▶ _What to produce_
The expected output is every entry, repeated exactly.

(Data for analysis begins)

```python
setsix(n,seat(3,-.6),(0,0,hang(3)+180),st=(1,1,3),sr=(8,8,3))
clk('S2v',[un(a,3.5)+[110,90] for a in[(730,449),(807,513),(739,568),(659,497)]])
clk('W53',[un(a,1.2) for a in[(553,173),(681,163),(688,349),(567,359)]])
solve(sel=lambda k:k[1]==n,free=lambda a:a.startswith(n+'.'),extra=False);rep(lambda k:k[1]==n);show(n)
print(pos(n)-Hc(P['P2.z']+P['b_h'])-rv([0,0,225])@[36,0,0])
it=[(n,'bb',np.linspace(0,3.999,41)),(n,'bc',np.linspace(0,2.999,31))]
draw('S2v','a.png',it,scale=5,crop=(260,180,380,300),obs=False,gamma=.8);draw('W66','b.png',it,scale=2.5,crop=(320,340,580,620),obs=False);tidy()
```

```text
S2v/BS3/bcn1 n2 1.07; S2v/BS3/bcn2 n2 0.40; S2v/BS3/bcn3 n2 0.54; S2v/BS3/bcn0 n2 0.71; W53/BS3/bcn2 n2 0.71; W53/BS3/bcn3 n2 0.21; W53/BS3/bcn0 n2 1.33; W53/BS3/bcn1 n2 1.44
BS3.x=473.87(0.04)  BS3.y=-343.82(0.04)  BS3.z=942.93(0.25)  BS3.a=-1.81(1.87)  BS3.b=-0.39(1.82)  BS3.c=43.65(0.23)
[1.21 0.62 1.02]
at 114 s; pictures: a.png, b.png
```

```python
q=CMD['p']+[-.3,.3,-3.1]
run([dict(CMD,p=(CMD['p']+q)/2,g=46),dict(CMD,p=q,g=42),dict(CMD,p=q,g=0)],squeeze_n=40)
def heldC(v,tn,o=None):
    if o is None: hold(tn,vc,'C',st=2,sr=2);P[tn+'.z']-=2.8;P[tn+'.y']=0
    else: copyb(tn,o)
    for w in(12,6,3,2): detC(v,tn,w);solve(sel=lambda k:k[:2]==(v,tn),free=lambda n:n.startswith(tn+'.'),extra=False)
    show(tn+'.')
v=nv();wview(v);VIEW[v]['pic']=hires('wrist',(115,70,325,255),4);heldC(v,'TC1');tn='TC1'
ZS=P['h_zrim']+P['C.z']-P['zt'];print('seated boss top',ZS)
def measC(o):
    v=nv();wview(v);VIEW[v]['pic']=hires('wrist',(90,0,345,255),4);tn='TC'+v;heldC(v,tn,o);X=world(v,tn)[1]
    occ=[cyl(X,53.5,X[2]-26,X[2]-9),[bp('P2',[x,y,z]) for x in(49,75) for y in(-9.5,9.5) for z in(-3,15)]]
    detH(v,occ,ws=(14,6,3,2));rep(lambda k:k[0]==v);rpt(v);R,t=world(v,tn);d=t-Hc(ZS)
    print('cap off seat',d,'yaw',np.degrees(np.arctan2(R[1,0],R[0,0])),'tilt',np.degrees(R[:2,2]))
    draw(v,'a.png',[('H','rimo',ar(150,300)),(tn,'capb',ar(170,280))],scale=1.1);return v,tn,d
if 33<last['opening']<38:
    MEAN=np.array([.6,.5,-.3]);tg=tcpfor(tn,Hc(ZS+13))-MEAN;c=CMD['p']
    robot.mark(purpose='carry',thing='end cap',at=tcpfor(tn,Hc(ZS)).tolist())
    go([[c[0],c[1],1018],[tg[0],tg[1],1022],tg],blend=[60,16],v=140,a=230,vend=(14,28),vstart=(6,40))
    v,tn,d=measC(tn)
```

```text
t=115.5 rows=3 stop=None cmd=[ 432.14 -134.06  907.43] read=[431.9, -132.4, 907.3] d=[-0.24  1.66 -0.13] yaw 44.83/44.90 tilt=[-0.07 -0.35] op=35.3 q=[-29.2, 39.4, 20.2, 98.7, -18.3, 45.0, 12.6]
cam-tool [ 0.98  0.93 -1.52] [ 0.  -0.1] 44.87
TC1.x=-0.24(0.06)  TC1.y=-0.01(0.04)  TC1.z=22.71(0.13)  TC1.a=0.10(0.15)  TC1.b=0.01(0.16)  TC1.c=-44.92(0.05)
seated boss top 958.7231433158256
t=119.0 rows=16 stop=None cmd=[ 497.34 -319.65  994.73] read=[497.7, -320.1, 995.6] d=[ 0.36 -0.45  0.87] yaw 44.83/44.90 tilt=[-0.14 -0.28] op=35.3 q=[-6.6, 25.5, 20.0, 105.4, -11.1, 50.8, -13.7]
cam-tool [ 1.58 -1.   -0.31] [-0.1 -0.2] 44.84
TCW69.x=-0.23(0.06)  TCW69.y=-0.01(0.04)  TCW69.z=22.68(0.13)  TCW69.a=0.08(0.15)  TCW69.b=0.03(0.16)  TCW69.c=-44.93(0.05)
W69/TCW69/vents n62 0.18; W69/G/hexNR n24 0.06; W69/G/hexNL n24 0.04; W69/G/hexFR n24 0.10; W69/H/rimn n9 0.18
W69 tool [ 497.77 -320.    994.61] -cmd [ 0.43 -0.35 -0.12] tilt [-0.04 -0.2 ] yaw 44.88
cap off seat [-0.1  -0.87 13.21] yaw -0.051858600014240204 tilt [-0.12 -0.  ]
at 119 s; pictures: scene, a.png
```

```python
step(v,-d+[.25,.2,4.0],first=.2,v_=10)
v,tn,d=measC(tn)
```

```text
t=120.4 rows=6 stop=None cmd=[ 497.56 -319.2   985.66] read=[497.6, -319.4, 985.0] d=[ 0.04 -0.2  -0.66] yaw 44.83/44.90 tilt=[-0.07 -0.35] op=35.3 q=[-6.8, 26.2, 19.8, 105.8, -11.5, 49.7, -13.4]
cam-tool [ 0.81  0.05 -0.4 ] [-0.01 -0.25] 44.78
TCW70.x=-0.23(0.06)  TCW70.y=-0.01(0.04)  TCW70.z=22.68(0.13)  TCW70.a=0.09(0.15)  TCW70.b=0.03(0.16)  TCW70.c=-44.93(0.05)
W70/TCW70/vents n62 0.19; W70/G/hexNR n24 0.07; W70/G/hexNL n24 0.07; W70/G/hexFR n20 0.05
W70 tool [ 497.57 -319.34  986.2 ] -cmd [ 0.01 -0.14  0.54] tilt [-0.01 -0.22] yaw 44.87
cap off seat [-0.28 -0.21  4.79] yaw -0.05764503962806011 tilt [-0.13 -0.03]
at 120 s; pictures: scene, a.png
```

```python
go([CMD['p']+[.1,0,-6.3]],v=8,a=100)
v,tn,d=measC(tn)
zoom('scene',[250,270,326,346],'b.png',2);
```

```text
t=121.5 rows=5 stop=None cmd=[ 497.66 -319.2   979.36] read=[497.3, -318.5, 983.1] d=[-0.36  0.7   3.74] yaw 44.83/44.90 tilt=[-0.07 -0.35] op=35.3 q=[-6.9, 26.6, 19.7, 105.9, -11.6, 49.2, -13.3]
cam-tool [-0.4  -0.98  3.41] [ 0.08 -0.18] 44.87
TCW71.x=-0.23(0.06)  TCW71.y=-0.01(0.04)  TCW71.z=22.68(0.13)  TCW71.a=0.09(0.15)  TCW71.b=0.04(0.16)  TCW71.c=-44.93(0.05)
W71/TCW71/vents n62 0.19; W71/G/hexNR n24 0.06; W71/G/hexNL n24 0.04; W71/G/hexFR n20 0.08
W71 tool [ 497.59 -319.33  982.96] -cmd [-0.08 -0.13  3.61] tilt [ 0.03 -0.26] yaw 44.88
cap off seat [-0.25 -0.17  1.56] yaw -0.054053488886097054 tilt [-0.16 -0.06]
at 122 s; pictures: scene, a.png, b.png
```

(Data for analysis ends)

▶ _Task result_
```python
setsix(n,seat(3,-.6),(0,0,hang(3)+180),st=(1,1,3),sr=(8,8,3))
clk('S2v',[un(a,3.5)+[110,90] for a in[(730,449),(807,513),(739,568),(659,497)]])
clk('W53',[un(a,1.2) for a in[(553,173),(681,163),(688,349),(567,359)]])
solve(sel=lambda k:k[1]==n,free=lambda a:a.startswith(n+'.'),extra=False);rep(lambda k:k[1]==n);show(n)
print(pos(n)-Hc(P['P2.z']+P['b_h'])-rv([0,0,225])@[36,0,0])
it=[(n,'bb',np.linspace(0,3.999,41)),(n,'bc',np.linspace(0,2.999,31))]
draw('S2v','a.png',it,scale=5,crop=(260,180,380,300),obs=False,gamma=.8);draw('W66','b.png',it,scale=2.5,crop=(320,340,580,620),obs=False);tidy()
```

```text
S2v/BS3/bcn1 n2 1.07; S2v/BS3/bcn2 n2 0.40; S2v/BS3/bcn3 n2 0.54; S2v/BS3/bcn0 n2 0.71; W53/BS3/bcn2 n2 0.71; W53/BS3/bcn3 n2 0.21; W53/BS3/bcn0 n2 1.33; W53/BS3/bcn1 n2 1.44
BS3.x=473.87(0.04)  BS3.y=-343.82(0.04)  BS3.z=942.93(0.25)  BS3.a=-1.81(1.87)  BS3.b=-0.39(1.82)  BS3.c=43.65(0.23)
[1.21 0.62 1.02]
at 114 s; pictures: a.png, b.png
```

```python
q=CMD['p']+[-.3,.3,-3.1]
run([dict(CMD,p=(CMD['p']+q)/2,g=46),dict(CMD,p=q,g=42),dict(CMD,p=q,g=0)],squeeze_n=40)
def heldC(v,tn,o=None):
    if o is None: hold(tn,vc,'C',st=2,sr=2);P[tn+'.z']-=2.8;P[tn+'.y']=0
    else: copyb(tn,o)
    for w in(12,6,3,2): detC(v,tn,w);solve(sel=lambda k:k[:2]==(v,tn),free=lambda n:n.startswith(tn+'.'),extra=False)
    show(tn+'.')
v=nv();wview(v);VIEW[v]['pic']=hires('wrist',(115,70,325,255),4);heldC(v,'TC1');tn='TC1'
ZS=P['h_zrim']+P['C.z']-P['zt'];print('seated boss top',ZS)
def measC(o):
    v=nv();wview(v);VIEW[v]['pic']=hires('wrist',(90,0,345,255),4);tn='TC'+v;heldC(v,tn,o);X=world(v,tn)[1]
    occ=[cyl(X,53.5,X[2]-26,X[2]-9),[bp('P2',[x,y,z]) for x in(49,75) for y in(-9.5,9.5) for z in(-3,15)]]
    detH(v,occ,ws=(14,6,3,2));rep(lambda k:k[0]==v);rpt(v);R,t=world(v,tn);d=t-Hc(ZS)
    print('cap off seat',d,'yaw',np.degrees(np.arctan2(R[1,0],R[0,0])),'tilt',np.degrees(R[:2,2]))
    draw(v,'a.png',[('H','rimo',ar(150,300)),(tn,'capb',ar(170,280))],scale=1.1);return v,tn,d
if 33<last['opening']<38:
    MEAN=np.array([.6,.5,-.3]);tg=tcpfor(tn,Hc(ZS+13))-MEAN;c=CMD['p']
    robot.mark(purpose='carry',thing='end cap',at=tcpfor(tn,Hc(ZS)).tolist())
    go([[c[0],c[1],1018],[tg[0],tg[1],1022],tg],blend=[60,16],v=140,a=230,vend=(14,28),vstart=(6,40))
    v,tn,d=measC(tn)
```

```text
t=115.5 rows=3 stop=None cmd=[ 432.14 -134.06  907.43] read=[431.9, -132.4, 907.3] d=[-0.24  1.66 -0.13] yaw 44.83/44.90 tilt=[-0.07 -0.35] op=35.3 q=[-29.2, 39.4, 20.2, 98.7, -18.3, 45.0, 12.6]
cam-tool [ 0.98  0.93 -1.52] [ 0.  -0.1] 44.87
TC1.x=-0.24(0.06)  TC1.y=-0.01(0.04)  TC1.z=22.71(0.13)  TC1.a=0.10(0.15)  TC1.b=0.01(0.16)  TC1.c=-44.92(0.05)
seated boss top 958.7231433158256
t=119.0 rows=16 stop=None cmd=[ 497.34 -319.65  994.73] read=[497.7, -320.1, 995.6] d=[ 0.36 -0.45  0.87] yaw 44.83/44.90 tilt=[-0.14 -0.28] op=35.3 q=[-6.6, 25.5, 20.0, 105.4, -11.1, 50.8, -13.7]
cam-tool [ 1.58 -1.   -0.31] [-0.1 -0.2] 44.84
TCW69.x=-0.23(0.06)  TCW69.y=-0.01(0.04)  TCW69.z=22.68(0.13)  TCW69.a=0.08(0.15)  TCW69.b=0.03(0.16)  TCW69.c=-44.93(0.05)
W69/TCW69/vents n62 0.18; W69/G/hexNR n24 0.06; W69/G/hexNL n24 0.04; W69/G/hexFR n24 0.10; W69/H/rimn n9 0.18
W69 tool [ 497.77 -320.    994.61] -cmd [ 0.43 -0.35 -0.12] tilt [-0.04 -0.2 ] yaw 44.88
cap off seat [-0.1  -0.87 13.21] yaw -0.051858600014240204 tilt [-0.12 -0.  ]
at 119 s; pictures: scene, a.png
```

```python
step(v,-d+[.25,.2,4.0],first=.2,v_=10)
v,tn,d=measC(tn)
```

```text
t=120.4 rows=6 stop=None cmd=[ 497.56 -319.2   985.66] read=[497.6, -319.4, 985.0] d=[ 0.04 -0.2  -0.66] yaw 44.83/44.90 tilt=[-0.07 -0.35] op=35.3 q=[-6.8, 26.2, 19.8, 105.8, -11.5, 49.7, -13.4]
cam-tool [ 0.81  0.05 -0.4 ] [-0.01 -0.25] 44.78
TCW70.x=-0.23(0.06)  TCW70.y=-0.01(0.04)  TCW70.z=22.68(0.13)  TCW70.a=0.09(0.15)  TCW70.b=0.03(0.16)  TCW70.c=-44.93(0.05)
W70/TCW70/vents n62 0.19; W70/G/hexNR n24 0.07; W70/G/hexNL n24 0.07; W70/G/hexFR n20 0.05
W70 tool [ 497.57 -319.34  986.2 ] -cmd [ 0.01 -0.14  0.54] tilt [-0.01 -0.22] yaw 44.87
cap off seat [-0.28 -0.21  4.79] yaw -0.05764503962806011 tilt [-0.13 -0.03]
at 120 s; pictures: scene, a.png
```

```python
go([CMD['p']+[.1,0,-6.3]],v=8,a=100)
v,tn,d=measC(tn)
zoom('scene',[250,270,326,346],'b.png',2);
```

```text
t=121.5 rows=5 stop=None cmd=[ 497.66 -319.2   979.36] read=[497.3, -318.5, 983.1] d=[-0.36  0.7   3.74] yaw 44.83/44.90 tilt=[-0.07 -0.35] op=35.3 q=[-6.9, 26.6, 19.7, 105.9, -11.6, 49.2, -13.3]
cam-tool [-0.4  -0.98  3.41] [ 0.08 -0.18] 44.87
TCW71.x=-0.23(0.06)  TCW71.y=-0.01(0.04)  TCW71.z=22.68(0.13)  TCW71.a=0.09(0.15)  TCW71.b=0.04(0.16)  TCW71.c=-44.93(0.05)
W71/TCW71/vents n62 0.19; W71/G/hexNR n24 0.06; W71/G/hexNL n24 0.04; W71/G/hexFR n20 0.08
W71 tool [ 497.59 -319.33  982.96] -cmd [-0.08 -0.13  3.61] tilt [ 0.03 -0.26] yaw 44.88
cap off seat [-0.25 -0.17  1.56] yaw -0.054053488886097054 tilt [-0.16 -0.06]
at 122 s; pictures: scene, a.png, b.png
```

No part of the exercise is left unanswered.